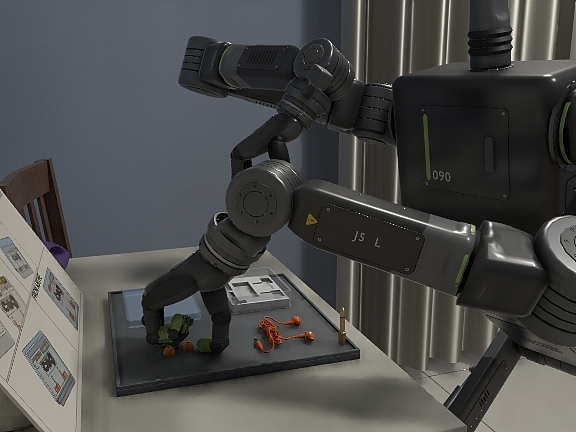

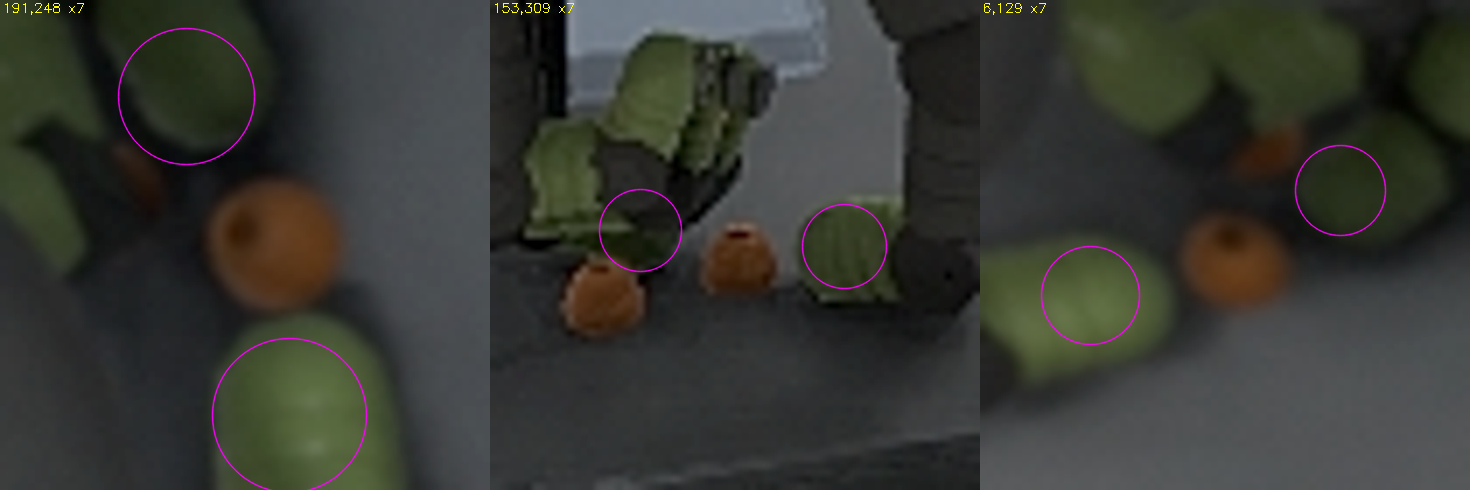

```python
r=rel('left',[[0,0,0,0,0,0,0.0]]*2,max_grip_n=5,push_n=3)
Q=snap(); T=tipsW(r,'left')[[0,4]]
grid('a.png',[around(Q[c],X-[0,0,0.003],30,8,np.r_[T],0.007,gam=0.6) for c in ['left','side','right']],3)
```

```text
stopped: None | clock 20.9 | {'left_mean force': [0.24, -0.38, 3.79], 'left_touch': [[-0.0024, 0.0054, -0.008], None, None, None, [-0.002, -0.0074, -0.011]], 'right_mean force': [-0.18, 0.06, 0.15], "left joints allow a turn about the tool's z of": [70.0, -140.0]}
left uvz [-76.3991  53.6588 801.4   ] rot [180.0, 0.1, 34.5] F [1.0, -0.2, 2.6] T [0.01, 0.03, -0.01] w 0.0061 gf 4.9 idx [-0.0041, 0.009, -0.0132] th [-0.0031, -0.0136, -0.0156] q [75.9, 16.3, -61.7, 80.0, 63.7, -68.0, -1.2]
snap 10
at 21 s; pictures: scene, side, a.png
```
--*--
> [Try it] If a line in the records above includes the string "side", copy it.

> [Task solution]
grid('a.png',[around(Q[c],X-[0,0,0.003],30,8,np.r_[T],0.007,gam=0.6) for c in ['left','side','right']],3)
at 21 s; pictures: scene, side, a.png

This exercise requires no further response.